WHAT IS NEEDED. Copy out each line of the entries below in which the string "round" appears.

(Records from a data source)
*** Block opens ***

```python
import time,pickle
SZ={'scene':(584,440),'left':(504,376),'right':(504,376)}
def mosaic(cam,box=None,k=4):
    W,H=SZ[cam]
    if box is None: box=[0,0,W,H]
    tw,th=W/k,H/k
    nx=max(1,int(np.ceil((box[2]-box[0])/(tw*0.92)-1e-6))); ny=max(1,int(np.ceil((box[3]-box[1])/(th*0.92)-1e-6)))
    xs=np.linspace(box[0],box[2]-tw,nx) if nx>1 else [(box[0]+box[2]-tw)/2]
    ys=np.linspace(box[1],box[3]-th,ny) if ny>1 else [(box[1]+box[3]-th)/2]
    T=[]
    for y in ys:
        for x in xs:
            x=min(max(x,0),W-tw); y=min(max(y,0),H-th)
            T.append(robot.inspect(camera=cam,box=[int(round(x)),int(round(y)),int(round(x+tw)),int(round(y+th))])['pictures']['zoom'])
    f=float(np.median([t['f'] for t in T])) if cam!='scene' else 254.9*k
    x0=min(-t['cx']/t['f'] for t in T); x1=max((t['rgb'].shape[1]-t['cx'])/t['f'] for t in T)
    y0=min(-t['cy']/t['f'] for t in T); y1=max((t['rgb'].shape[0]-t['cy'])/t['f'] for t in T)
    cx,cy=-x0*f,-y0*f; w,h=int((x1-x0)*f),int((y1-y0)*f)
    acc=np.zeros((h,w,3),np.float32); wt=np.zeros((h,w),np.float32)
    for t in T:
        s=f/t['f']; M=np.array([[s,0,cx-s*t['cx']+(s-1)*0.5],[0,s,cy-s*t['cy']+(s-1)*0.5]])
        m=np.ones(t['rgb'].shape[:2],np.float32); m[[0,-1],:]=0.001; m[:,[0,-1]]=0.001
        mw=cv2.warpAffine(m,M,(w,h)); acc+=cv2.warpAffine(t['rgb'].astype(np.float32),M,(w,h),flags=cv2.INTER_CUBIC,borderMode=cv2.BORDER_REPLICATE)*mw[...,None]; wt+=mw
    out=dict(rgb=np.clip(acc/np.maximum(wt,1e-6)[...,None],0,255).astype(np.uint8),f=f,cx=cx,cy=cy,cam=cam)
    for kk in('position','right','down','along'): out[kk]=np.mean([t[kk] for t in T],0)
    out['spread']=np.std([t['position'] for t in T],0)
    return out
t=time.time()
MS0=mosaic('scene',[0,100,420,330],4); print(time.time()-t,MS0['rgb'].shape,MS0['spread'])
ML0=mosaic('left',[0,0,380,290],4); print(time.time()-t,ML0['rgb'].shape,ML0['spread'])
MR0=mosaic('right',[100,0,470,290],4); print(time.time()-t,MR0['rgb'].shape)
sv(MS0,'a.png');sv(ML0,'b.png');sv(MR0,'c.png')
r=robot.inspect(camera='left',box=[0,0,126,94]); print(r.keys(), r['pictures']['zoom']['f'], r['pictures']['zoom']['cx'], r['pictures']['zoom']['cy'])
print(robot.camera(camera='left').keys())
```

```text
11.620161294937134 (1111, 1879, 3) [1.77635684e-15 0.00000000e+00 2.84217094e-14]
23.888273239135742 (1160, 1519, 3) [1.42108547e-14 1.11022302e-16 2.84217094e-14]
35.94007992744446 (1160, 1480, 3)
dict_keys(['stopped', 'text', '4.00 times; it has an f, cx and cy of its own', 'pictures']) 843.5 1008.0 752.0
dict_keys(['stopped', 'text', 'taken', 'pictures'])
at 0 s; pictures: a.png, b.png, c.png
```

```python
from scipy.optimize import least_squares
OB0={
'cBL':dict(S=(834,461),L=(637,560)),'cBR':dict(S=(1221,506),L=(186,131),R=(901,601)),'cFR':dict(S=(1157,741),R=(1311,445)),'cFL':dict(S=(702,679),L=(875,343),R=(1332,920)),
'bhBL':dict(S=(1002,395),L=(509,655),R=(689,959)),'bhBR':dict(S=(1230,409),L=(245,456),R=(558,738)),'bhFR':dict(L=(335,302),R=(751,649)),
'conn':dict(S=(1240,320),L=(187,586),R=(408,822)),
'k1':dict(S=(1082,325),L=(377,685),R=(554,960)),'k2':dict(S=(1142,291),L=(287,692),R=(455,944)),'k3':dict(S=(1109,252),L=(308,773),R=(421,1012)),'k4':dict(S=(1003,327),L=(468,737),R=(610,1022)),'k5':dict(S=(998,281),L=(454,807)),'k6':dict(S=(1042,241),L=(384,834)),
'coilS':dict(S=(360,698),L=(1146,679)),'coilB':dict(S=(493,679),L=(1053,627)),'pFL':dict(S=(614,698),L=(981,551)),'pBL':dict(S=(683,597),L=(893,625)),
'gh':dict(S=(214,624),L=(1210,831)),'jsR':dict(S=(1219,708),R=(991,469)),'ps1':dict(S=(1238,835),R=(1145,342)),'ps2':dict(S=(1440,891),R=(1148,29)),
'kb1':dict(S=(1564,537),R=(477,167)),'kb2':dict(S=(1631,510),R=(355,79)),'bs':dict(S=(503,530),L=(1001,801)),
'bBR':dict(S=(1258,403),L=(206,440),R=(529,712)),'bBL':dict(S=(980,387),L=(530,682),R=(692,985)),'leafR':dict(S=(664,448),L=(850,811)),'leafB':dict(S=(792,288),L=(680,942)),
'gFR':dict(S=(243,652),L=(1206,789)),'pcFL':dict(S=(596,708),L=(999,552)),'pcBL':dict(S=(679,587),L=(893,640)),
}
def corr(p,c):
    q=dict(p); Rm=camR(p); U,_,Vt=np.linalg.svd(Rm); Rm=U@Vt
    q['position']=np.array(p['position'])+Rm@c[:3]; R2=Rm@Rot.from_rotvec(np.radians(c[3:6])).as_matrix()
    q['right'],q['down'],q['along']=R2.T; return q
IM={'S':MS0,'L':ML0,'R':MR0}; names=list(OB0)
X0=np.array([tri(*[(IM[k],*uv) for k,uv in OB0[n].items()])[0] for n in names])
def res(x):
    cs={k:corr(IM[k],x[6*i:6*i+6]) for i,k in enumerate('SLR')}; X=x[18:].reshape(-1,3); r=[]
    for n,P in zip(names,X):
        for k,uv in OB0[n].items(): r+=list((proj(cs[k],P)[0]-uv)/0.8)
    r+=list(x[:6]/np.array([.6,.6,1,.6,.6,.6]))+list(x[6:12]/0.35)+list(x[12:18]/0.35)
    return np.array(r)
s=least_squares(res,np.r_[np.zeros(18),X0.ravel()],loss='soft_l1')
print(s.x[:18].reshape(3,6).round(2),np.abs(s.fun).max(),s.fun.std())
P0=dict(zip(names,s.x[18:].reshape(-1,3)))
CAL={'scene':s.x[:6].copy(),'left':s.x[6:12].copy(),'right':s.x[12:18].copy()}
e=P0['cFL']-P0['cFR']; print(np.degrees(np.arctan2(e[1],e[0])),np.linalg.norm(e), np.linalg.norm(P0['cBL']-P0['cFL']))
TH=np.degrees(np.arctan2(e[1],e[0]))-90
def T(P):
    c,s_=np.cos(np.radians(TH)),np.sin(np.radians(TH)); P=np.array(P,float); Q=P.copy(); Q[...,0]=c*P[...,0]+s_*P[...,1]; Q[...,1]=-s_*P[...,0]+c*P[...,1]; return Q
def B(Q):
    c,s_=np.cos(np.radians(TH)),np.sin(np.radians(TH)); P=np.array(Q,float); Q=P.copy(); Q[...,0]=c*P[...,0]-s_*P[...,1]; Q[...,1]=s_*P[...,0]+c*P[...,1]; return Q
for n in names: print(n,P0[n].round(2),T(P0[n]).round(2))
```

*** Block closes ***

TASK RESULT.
            T.append(robot.inspect(camera=cam,box=[int(round(x)),int(round(y)),int(round(x+tw)),int(round(y+th))])['pictures']['zoom'])
print(s.x[:18].reshape(3,6).round(2),np.abs(s.fun).max(),s.fun.std())
for n in names: print(n,P0[n].round(2),T(P0[n]).round(2))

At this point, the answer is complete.